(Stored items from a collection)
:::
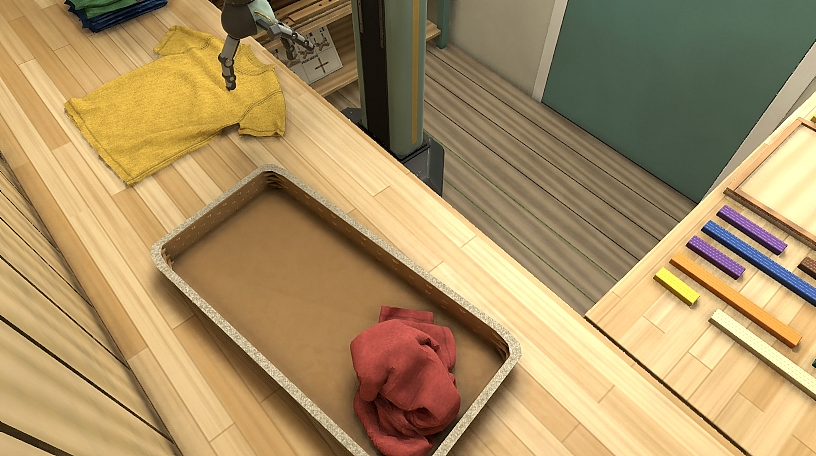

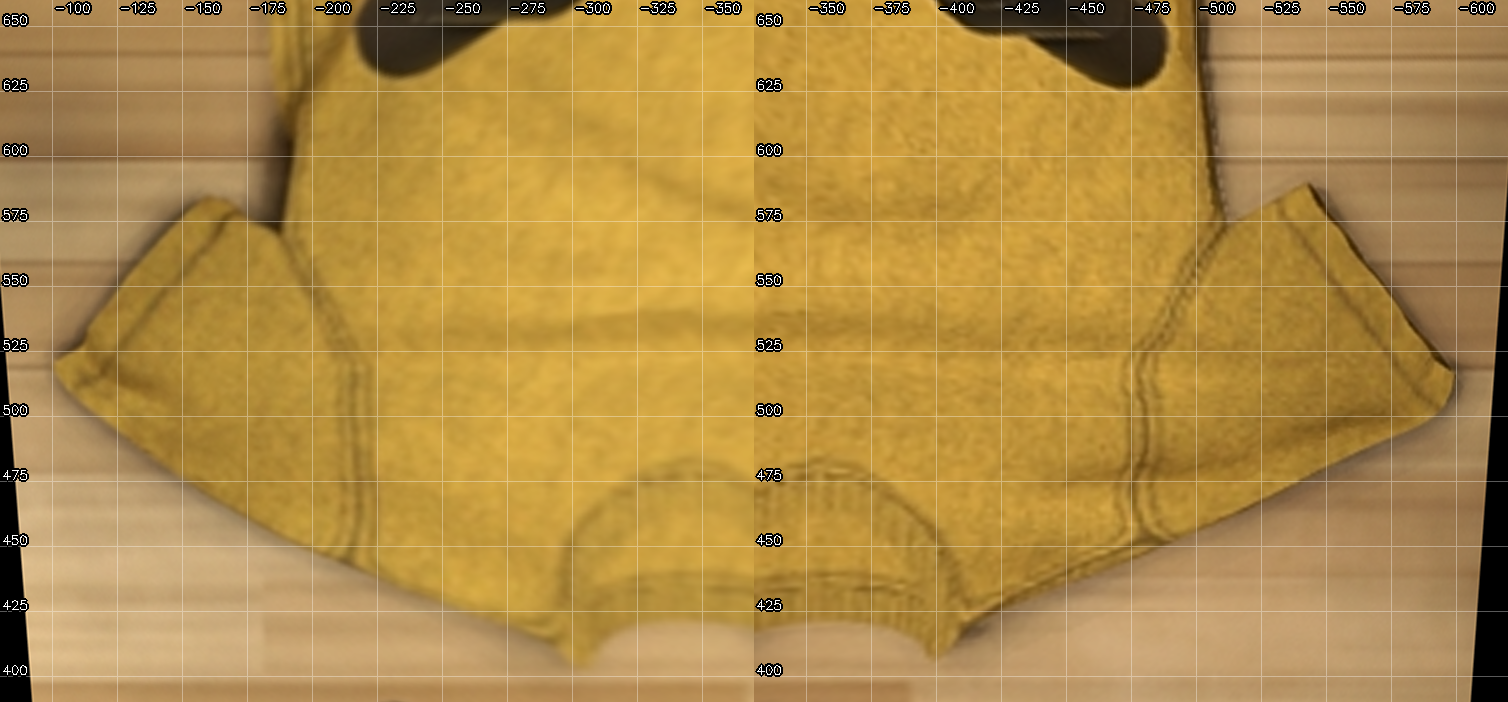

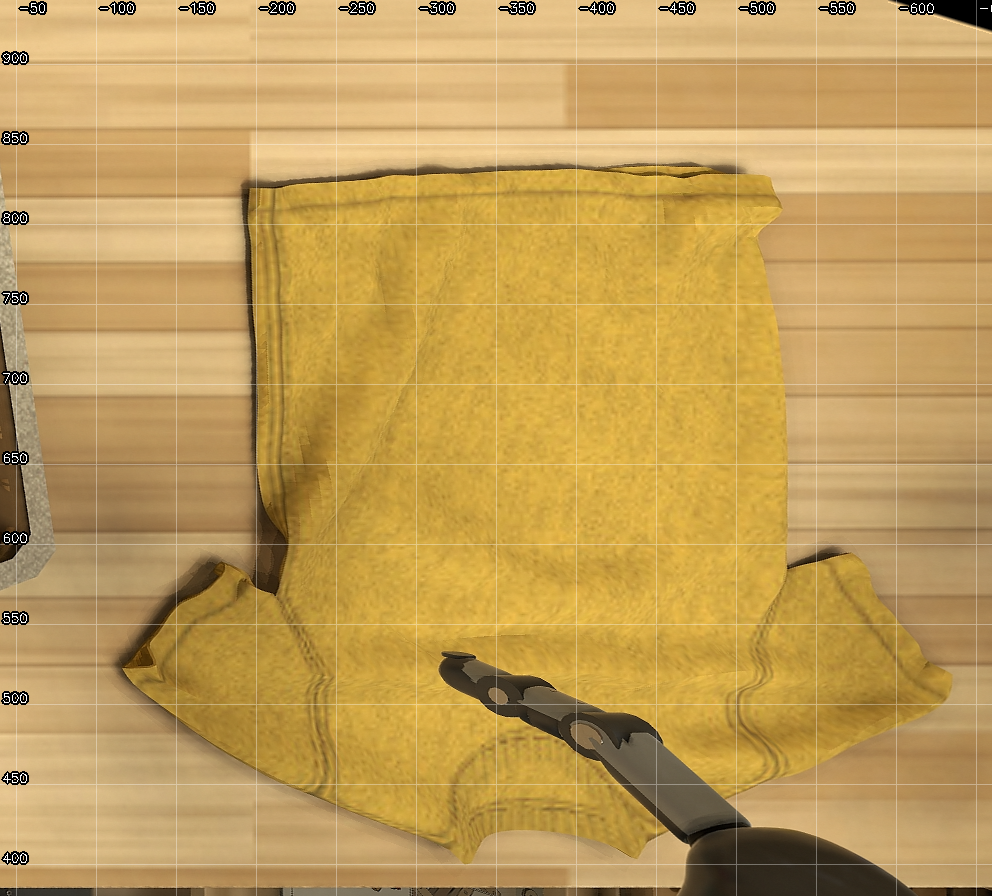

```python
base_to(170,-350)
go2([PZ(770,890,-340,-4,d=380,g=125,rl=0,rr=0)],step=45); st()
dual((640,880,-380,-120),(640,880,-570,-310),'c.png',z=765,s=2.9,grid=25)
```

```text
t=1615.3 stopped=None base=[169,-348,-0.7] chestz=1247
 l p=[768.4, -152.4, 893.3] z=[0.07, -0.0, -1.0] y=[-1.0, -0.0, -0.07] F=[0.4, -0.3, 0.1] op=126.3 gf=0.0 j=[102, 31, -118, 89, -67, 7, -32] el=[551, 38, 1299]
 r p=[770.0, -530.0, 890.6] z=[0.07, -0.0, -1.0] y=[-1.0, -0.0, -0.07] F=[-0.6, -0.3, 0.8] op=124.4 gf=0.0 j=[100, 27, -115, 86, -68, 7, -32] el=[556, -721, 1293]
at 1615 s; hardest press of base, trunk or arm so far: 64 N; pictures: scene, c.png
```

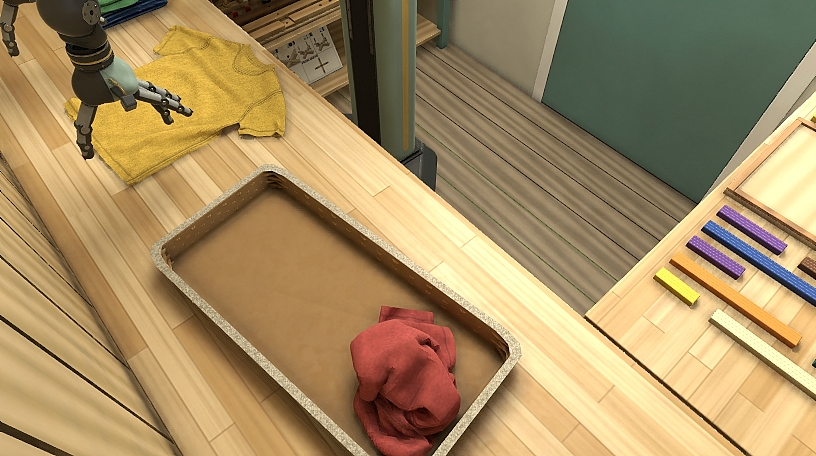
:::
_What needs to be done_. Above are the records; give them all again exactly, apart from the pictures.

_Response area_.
```python
base_to(170,-350)
go2([PZ(770,890,-340,-4,d=380,g=125,rl=0,rr=0)],step=45); st()
dual((640,880,-380,-120),(640,880,-570,-310),'c.png',z=765,s=2.9,grid=25)
```

```text
t=1615.3 stopped=None base=[169,-348,-0.7] chestz=1247
 l p=[768.4, -152.4, 893.3] z=[0.07, -0.0, -1.0] y=[-1.0, -0.0, -0.07] F=[0.4, -0.3, 0.1] op=126.3 gf=0.0 j=[102, 31, -118, 89, -67, 7, -32] el=[551, 38, 1299]
 r p=[770.0, -530.0, 890.6] z=[0.07, -0.0, -1.0] y=[-1.0, -0.0, -0.07] F=[-0.6, -0.3, 0.8] op=124.4 gf=0.0 j=[100, 27, -115, 86, -68, 7, -32] el=[556, -721, 1293]
at 1615 s; hardest press of base, trunk or arm so far: 64 N; pictures: scene, c.png
```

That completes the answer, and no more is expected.